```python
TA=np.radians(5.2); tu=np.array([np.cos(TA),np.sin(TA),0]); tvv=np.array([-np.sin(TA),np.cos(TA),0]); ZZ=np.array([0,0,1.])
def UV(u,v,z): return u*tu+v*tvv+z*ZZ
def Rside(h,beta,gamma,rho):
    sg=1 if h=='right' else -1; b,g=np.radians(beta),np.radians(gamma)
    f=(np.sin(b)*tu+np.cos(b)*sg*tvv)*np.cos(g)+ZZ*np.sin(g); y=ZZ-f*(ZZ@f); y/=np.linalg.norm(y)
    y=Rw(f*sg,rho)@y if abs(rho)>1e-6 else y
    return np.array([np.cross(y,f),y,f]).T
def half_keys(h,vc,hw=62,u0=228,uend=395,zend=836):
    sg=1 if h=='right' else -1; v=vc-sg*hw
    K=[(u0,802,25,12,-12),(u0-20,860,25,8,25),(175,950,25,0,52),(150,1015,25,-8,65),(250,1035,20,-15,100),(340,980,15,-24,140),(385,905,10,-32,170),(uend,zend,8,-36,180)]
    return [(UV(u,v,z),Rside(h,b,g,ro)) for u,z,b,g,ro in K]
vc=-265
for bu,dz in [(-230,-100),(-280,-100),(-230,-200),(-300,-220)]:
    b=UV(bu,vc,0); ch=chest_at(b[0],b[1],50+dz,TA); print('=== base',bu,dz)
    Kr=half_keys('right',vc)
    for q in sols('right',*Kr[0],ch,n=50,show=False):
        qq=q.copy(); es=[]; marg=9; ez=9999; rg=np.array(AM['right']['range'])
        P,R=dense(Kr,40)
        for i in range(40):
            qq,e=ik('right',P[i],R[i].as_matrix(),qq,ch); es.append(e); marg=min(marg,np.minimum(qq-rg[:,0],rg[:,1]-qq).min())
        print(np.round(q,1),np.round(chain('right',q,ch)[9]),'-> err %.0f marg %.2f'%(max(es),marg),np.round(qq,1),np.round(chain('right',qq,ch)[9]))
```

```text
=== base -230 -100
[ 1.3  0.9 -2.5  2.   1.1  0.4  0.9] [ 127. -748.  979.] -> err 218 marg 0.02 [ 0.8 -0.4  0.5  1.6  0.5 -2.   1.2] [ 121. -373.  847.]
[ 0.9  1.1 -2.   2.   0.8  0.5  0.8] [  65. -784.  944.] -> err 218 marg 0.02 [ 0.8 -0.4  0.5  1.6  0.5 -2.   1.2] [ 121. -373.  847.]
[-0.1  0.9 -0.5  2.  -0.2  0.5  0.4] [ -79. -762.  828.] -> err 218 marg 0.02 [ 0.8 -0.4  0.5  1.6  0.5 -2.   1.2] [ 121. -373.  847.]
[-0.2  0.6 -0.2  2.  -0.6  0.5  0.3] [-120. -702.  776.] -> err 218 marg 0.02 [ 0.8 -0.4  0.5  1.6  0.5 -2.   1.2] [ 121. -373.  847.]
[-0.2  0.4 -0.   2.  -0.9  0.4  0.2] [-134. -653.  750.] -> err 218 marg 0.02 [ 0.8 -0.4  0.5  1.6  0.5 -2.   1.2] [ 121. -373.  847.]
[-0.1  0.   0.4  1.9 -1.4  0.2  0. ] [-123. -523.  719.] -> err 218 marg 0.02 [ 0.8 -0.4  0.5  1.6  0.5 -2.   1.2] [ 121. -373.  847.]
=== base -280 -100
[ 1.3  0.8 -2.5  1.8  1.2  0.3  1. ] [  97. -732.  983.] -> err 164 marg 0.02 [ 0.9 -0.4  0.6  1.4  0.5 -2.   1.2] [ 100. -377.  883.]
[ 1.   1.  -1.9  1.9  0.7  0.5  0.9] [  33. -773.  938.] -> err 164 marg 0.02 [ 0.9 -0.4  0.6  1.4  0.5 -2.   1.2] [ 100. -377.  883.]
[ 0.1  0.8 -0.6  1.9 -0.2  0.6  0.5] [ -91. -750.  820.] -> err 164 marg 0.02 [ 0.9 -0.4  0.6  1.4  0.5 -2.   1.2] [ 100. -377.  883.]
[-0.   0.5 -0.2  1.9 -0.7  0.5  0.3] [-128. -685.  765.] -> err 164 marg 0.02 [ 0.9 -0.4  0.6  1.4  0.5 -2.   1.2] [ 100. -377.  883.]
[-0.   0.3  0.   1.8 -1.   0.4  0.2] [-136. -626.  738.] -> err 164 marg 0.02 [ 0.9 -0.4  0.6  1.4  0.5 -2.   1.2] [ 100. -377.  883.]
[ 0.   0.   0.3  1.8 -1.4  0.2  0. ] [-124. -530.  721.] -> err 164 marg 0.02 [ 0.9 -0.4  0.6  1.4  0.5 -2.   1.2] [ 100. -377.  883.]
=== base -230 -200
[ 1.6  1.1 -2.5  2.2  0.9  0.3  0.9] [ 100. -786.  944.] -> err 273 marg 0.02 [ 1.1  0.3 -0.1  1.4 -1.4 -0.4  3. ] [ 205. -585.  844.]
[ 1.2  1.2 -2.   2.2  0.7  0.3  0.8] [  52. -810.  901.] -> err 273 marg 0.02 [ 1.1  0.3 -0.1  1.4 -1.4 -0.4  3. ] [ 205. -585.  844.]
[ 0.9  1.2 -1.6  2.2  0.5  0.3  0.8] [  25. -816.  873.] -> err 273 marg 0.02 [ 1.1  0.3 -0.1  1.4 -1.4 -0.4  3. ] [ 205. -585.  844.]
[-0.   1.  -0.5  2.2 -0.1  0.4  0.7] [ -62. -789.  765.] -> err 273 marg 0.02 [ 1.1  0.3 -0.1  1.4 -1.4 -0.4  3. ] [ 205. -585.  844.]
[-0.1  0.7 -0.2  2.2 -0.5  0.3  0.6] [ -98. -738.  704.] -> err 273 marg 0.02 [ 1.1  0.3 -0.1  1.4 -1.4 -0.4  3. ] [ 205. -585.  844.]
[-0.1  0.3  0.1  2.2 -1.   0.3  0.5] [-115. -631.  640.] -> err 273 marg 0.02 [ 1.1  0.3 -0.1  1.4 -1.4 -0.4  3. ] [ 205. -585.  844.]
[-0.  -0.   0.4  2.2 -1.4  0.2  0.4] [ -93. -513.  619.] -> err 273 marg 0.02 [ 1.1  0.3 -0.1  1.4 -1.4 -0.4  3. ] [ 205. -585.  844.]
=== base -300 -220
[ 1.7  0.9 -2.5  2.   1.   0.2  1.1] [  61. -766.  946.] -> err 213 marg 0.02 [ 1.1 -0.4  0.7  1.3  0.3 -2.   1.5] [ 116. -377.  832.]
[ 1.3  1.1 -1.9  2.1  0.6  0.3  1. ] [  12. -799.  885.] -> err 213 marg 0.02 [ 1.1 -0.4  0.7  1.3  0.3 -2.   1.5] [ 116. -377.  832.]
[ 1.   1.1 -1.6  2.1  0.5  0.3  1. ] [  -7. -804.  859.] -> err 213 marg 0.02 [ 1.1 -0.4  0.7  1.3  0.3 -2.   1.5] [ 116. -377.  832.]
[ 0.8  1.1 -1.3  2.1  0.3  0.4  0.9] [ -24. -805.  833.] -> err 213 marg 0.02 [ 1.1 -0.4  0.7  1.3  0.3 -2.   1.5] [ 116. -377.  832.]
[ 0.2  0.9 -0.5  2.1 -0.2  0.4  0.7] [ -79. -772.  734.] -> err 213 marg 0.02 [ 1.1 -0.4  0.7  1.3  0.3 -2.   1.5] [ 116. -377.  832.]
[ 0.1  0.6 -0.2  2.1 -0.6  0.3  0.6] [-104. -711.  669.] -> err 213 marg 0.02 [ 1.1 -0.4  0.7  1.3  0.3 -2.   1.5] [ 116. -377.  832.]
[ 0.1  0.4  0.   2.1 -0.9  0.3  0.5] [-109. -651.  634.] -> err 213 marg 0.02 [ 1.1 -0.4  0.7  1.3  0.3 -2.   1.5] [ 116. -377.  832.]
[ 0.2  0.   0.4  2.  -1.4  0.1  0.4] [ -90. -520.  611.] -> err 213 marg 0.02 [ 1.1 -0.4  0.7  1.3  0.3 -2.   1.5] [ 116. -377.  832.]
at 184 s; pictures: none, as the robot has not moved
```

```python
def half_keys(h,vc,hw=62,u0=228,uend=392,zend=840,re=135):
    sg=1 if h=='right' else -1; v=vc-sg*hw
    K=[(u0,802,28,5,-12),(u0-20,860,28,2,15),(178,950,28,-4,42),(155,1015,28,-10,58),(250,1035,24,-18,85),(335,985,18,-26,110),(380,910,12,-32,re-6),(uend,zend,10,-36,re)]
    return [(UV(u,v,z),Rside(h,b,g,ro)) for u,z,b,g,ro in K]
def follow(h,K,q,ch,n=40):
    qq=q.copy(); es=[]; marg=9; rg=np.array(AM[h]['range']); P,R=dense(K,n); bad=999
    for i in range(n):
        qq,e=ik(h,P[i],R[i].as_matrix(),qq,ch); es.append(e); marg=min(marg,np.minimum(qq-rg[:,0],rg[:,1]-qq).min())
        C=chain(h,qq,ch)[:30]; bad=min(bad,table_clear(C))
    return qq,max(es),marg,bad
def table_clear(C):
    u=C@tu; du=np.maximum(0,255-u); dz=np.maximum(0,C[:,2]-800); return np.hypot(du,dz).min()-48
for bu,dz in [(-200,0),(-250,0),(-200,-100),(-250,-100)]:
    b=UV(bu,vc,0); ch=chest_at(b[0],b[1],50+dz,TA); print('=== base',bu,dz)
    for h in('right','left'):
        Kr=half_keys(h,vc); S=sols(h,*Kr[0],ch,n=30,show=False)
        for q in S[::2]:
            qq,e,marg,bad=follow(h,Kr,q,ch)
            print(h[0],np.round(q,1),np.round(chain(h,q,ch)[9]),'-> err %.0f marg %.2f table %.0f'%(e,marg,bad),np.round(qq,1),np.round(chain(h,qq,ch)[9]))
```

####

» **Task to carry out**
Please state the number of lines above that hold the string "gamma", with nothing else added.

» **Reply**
2